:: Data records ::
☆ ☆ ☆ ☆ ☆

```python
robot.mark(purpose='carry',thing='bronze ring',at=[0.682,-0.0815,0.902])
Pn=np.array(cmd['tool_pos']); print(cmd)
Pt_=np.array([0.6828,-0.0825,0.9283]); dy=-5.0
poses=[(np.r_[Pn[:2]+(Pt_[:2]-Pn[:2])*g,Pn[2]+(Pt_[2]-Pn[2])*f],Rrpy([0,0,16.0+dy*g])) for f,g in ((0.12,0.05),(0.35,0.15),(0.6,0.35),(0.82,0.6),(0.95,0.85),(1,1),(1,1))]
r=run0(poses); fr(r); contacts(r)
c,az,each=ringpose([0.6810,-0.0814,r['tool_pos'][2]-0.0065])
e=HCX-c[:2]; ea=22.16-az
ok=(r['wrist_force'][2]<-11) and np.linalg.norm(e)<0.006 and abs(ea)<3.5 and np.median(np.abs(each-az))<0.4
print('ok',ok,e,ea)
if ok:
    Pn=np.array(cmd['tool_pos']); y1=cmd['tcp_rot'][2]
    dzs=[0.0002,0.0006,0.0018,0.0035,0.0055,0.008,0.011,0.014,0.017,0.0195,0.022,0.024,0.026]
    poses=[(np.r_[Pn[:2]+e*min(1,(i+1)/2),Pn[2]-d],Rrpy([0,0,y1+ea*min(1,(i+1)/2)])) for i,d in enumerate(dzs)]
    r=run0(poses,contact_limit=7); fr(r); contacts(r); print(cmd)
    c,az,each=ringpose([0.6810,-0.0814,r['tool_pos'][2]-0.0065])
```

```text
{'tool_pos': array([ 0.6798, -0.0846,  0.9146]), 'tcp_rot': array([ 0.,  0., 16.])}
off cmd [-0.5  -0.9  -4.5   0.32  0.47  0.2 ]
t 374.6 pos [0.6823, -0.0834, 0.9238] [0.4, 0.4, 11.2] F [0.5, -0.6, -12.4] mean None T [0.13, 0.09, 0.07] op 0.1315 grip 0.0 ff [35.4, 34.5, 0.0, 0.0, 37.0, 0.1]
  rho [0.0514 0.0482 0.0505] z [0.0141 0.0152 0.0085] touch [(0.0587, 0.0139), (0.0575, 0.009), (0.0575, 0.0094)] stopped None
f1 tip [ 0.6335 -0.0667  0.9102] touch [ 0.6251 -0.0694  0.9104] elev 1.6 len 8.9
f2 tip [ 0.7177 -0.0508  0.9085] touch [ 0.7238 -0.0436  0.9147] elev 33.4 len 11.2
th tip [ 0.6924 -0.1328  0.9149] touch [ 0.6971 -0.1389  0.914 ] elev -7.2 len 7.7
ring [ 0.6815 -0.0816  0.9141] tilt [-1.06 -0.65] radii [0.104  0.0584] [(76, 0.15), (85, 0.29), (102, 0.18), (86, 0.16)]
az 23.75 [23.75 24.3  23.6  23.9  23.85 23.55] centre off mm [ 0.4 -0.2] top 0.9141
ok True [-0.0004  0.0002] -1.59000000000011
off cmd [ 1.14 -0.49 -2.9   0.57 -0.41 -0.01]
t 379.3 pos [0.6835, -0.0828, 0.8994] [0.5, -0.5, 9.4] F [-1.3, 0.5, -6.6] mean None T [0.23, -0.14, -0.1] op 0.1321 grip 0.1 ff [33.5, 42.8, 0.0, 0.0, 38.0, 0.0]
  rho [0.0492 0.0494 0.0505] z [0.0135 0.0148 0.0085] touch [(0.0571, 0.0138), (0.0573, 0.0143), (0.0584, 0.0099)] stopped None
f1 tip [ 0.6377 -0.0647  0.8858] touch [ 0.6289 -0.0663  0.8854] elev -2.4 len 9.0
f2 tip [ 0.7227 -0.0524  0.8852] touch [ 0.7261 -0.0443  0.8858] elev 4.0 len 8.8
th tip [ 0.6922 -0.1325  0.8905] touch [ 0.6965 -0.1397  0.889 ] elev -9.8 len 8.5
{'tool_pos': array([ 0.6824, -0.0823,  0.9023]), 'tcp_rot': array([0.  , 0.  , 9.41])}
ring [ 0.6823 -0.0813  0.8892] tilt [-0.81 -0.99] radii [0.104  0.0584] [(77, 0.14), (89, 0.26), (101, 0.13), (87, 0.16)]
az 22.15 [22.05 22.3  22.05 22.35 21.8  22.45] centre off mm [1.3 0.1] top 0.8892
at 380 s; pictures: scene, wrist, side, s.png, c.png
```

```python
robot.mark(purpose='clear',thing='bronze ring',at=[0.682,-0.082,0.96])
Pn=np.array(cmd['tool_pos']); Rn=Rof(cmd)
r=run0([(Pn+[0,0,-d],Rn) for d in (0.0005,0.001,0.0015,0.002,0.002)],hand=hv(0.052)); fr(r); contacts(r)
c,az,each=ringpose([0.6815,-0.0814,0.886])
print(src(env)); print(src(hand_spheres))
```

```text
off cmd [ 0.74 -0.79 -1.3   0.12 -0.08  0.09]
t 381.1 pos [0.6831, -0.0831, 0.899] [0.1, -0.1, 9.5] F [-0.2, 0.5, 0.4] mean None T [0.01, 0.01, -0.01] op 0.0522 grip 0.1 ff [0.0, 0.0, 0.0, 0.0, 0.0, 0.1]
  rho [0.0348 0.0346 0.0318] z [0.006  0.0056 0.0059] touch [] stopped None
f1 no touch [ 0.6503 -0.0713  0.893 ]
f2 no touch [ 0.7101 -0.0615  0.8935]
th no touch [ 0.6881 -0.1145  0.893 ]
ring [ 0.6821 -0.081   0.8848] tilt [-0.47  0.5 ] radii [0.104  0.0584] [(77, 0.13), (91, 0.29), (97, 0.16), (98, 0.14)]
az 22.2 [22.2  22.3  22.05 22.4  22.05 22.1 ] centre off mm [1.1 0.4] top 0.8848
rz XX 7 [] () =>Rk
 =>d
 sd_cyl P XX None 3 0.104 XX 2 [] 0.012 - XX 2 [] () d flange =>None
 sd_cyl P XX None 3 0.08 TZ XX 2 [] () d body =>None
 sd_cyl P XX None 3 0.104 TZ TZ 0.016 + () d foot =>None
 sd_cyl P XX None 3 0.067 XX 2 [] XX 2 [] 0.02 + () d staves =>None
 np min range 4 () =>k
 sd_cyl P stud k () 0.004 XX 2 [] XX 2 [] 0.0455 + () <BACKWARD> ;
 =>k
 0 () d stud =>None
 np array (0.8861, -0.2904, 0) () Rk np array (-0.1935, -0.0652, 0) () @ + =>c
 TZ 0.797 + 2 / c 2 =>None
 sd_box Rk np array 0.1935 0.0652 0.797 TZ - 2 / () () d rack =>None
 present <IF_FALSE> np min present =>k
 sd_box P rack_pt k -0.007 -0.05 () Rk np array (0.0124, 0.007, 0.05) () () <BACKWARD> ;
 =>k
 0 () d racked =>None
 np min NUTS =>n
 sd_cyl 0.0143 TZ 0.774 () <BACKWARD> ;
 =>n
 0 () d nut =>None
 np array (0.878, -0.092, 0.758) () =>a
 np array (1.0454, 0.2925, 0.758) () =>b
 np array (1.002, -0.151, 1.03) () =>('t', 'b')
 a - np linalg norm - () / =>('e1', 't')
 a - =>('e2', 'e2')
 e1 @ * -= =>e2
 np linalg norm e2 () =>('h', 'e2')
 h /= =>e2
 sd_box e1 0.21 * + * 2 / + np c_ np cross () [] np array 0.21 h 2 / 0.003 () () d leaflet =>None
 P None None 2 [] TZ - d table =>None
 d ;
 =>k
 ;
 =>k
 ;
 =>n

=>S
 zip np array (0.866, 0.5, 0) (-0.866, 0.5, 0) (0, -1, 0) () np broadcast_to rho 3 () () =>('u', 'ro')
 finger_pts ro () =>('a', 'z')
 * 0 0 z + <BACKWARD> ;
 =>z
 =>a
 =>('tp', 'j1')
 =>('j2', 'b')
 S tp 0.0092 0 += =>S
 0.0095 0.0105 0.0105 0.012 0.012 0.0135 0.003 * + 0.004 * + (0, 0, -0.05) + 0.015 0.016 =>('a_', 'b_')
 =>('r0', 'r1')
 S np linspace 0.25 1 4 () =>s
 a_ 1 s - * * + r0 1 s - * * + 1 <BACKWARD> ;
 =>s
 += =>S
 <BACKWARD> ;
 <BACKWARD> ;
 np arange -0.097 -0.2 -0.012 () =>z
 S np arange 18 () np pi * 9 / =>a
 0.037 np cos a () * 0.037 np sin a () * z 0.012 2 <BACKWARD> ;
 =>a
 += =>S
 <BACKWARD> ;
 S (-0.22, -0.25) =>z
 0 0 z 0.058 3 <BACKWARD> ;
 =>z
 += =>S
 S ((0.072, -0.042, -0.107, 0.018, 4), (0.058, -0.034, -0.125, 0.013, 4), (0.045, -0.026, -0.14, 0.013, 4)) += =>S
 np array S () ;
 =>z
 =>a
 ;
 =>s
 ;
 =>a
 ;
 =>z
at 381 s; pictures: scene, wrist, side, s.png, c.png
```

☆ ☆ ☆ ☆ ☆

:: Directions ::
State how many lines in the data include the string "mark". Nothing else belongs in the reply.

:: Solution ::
2